Mais ce n'est pas comme si Tóibín ne faisait que se morfondre. La moquerie qui se déverse sur le catholicisme dans ses poèmes est pleine de drôlerie et d'agressivité, presque blasphématoire. Elle concerne les religieuses qui sont enfin autorisées à conduire des voitures et qui, dans leur insouciance, "transmettent la crainte de Dieu aux autres usagers de la route". De même que l'évêque qui serait mort la veille de la visite de John F. Kennedy à Wexford, ce qui incite à de folles spéculations et comparaisons.
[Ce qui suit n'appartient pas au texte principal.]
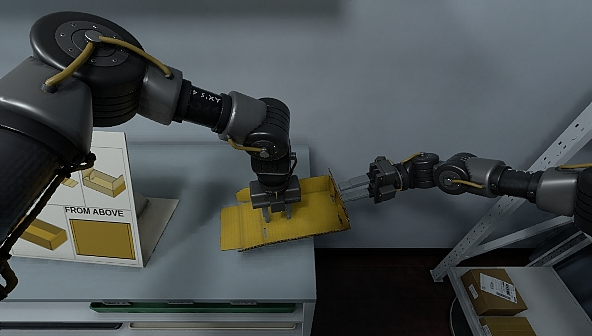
Le seul bémol de la traduction : elle n'a pas pris en compte tous les textes du recueil original et a donc laissé de côté le poème "Prière à Sainte Agnès", indispensable dans la mesure où il renseigne sur la poétologie de Tóibín : Le sujet lyrique y demande à la sainte d'être guérie de la métaphore. Tóibín opte ainsi pour une expression poétique simple, dont le message doit se comprendre sans autre. Il est tout à fait le narrateur qui transpose le caractère narratif et aussi dialogique de sa prose sur la poésie, qui naît d'une constellation élancée de personnages et d'événements.

Tóibín en allemand après l'édition originale anglaise parue en 2022, c'était leur façon, selon les traducteurs Michael Krüger et Volker Schlöndorff, de lui rendre un service d'ami. C'est aussi un service rendu aux lecteurs passionnés de poésie, enthousiasmés par la manière dont l'identité et l'appartenance, le privé et le public, la mortalité et la résilience, l'art et la littérature font miroiter ici l'être humain dans toute sa complexité.